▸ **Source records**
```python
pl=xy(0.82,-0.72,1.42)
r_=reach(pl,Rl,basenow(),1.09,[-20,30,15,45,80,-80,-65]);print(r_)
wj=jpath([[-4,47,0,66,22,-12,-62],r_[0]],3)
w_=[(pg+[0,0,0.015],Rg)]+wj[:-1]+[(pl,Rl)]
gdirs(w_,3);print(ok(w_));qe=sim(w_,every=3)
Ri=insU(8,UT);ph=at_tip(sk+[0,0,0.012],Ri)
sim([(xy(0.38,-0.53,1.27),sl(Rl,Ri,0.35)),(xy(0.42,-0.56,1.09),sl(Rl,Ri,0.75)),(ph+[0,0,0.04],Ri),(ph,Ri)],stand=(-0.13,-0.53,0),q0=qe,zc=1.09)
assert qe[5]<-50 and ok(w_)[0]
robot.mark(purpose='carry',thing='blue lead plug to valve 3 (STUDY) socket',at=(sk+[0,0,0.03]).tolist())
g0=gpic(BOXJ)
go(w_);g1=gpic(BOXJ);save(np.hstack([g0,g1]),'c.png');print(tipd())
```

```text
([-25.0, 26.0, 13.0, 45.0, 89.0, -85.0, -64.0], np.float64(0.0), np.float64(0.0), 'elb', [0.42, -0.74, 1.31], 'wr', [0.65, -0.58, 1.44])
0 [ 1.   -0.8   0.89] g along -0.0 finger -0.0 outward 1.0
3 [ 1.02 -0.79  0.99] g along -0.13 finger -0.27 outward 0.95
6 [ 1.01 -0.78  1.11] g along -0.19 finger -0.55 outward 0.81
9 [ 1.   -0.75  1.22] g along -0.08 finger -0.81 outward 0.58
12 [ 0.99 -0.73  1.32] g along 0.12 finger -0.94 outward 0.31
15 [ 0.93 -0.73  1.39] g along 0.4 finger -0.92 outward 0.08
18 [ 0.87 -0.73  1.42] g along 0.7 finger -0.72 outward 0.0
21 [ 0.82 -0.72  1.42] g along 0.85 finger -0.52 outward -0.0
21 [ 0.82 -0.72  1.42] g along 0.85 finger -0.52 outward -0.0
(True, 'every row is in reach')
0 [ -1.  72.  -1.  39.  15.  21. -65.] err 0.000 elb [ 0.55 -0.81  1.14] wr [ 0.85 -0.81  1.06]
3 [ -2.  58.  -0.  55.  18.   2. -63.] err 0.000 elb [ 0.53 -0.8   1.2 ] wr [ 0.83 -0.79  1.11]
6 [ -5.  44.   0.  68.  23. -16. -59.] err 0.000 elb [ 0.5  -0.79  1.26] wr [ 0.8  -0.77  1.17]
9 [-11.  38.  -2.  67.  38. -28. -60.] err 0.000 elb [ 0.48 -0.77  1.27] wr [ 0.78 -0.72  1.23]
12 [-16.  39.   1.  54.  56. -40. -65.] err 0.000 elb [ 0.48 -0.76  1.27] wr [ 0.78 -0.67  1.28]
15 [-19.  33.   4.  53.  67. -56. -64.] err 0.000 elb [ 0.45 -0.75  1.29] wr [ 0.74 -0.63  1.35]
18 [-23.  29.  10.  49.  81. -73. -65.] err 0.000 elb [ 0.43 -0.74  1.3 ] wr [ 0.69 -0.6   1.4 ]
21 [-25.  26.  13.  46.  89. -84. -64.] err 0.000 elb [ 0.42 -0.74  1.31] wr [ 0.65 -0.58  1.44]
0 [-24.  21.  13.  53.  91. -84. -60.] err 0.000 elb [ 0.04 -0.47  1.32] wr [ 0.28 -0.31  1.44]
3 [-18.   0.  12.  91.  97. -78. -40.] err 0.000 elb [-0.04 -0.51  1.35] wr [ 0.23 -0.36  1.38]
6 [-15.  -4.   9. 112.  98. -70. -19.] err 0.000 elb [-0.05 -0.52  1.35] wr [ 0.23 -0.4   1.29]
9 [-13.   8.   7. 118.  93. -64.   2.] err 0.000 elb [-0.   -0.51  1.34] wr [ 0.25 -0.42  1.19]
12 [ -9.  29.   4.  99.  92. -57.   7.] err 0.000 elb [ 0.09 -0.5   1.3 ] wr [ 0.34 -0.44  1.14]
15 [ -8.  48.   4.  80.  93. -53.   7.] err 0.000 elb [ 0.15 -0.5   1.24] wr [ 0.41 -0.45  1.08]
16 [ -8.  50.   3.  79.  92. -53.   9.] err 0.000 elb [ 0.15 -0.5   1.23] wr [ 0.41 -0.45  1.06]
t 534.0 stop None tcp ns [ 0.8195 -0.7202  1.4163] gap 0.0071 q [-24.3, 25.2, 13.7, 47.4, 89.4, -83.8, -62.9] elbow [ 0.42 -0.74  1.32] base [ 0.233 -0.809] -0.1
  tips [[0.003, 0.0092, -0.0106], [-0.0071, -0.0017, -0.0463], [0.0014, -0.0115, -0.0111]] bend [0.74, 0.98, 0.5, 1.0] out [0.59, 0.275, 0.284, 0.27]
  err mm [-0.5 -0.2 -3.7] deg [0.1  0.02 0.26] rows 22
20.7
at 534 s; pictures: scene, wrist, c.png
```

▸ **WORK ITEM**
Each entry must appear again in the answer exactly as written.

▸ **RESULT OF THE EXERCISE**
```python
pl=xy(0.82,-0.72,1.42)
r_=reach(pl,Rl,basenow(),1.09,[-20,30,15,45,80,-80,-65]);print(r_)
wj=jpath([[-4,47,0,66,22,-12,-62],r_[0]],3)
w_=[(pg+[0,0,0.015],Rg)]+wj[:-1]+[(pl,Rl)]
gdirs(w_,3);print(ok(w_));qe=sim(w_,every=3)
Ri=insU(8,UT);ph=at_tip(sk+[0,0,0.012],Ri)
sim([(xy(0.38,-0.53,1.27),sl(Rl,Ri,0.35)),(xy(0.42,-0.56,1.09),sl(Rl,Ri,0.75)),(ph+[0,0,0.04],Ri),(ph,Ri)],stand=(-0.13,-0.53,0),q0=qe,zc=1.09)
assert qe[5]<-50 and ok(w_)[0]
robot.mark(purpose='carry',thing='blue lead plug to valve 3 (STUDY) socket',at=(sk+[0,0,0.03]).tolist())
g0=gpic(BOXJ)
go(w_);g1=gpic(BOXJ);save(np.hstack([g0,g1]),'c.png');print(tipd())
```

```text
([-25.0, 26.0, 13.0, 45.0, 89.0, -85.0, -64.0], np.float64(0.0), np.float64(0.0), 'elb', [0.42, -0.74, 1.31], 'wr', [0.65, -0.58, 1.44])
0 [ 1.   -0.8   0.89] g along -0.0 finger -0.0 outward 1.0
3 [ 1.02 -0.79  0.99] g along -0.13 finger -0.27 outward 0.95
6 [ 1.01 -0.78  1.11] g along -0.19 finger -0.55 outward 0.81
9 [ 1.   -0.75  1.22] g along -0.08 finger -0.81 outward 0.58
12 [ 0.99 -0.73  1.32] g along 0.12 finger -0.94 outward 0.31
15 [ 0.93 -0.73  1.39] g along 0.4 finger -0.92 outward 0.08
18 [ 0.87 -0.73  1.42] g along 0.7 finger -0.72 outward 0.0
21 [ 0.82 -0.72  1.42] g along 0.85 finger -0.52 outward -0.0
21 [ 0.82 -0.72  1.42] g along 0.85 finger -0.52 outward -0.0
(True, 'every row is in reach')
0 [ -1.  72.  -1.  39.  15.  21. -65.] err 0.000 elb [ 0.55 -0.81  1.14] wr [ 0.85 -0.81  1.06]
3 [ -2.  58.  -0.  55.  18.   2. -63.] err 0.000 elb [ 0.53 -0.8   1.2 ] wr [ 0.83 -0.79  1.11]
6 [ -5.  44.   0.  68.  23. -16. -59.] err 0.000 elb [ 0.5  -0.79  1.26] wr [ 0.8  -0.77  1.17]
9 [-11.  38.  -2.  67.  38. -28. -60.] err 0.000 elb [ 0.48 -0.77  1.27] wr [ 0.78 -0.72  1.23]
12 [-16.  39.   1.  54.  56. -40. -65.] err 0.000 elb [ 0.48 -0.76  1.27] wr [ 0.78 -0.67  1.28]
15 [-19.  33.   4.  53.  67. -56. -64.] err 0.000 elb [ 0.45 -0.75  1.29] wr [ 0.74 -0.63  1.35]
18 [-23.  29.  10.  49.  81. -73. -65.] err 0.000 elb [ 0.43 -0.74  1.3 ] wr [ 0.69 -0.6   1.4 ]
21 [-25.  26.  13.  46.  89. -84. -64.] err 0.000 elb [ 0.42 -0.74  1.31] wr [ 0.65 -0.58  1.44]
0 [-24.  21.  13.  53.  91. -84. -60.] err 0.000 elb [ 0.04 -0.47  1.32] wr [ 0.28 -0.31  1.44]
3 [-18.   0.  12.  91.  97. -78. -40.] err 0.000 elb [-0.04 -0.51  1.35] wr [ 0.23 -0.36  1.38]
6 [-15.  -4.   9. 112.  98. -70. -19.] err 0.000 elb [-0.05 -0.52  1.35] wr [ 0.23 -0.4   1.29]
9 [-13.   8.   7. 118.  93. -64.   2.] err 0.000 elb [-0.   -0.51  1.34] wr [ 0.25 -0.42  1.19]
12 [ -9.  29.   4.  99.  92. -57.   7.] err 0.000 elb [ 0.09 -0.5   1.3 ] wr [ 0.34 -0.44  1.14]
15 [ -8.  48.   4.  80.  93. -53.   7.] err 0.000 elb [ 0.15 -0.5   1.24] wr [ 0.41 -0.45  1.08]
16 [ -8.  50.   3.  79.  92. -53.   9.] err 0.000 elb [ 0.15 -0.5   1.23] wr [ 0.41 -0.45  1.06]
t 534.0 stop None tcp ns [ 0.8195 -0.7202  1.4163] gap 0.0071 q [-24.3, 25.2, 13.7, 47.4, 89.4, -83.8, -62.9] elbow [ 0.42 -0.74  1.32] base [ 0.233 -0.809] -0.1
  tips [[0.003, 0.0092, -0.0106], [-0.0071, -0.0017, -0.0463], [0.0014, -0.0115, -0.0111]] bend [0.74, 0.98, 0.5, 1.0] out [0.59, 0.275, 0.284, 0.27]
  err mm [-0.5 -0.2 -3.7] deg [0.1  0.02 0.26] rows 22
20.7
at 534 s; pictures: scene, wrist, c.png
```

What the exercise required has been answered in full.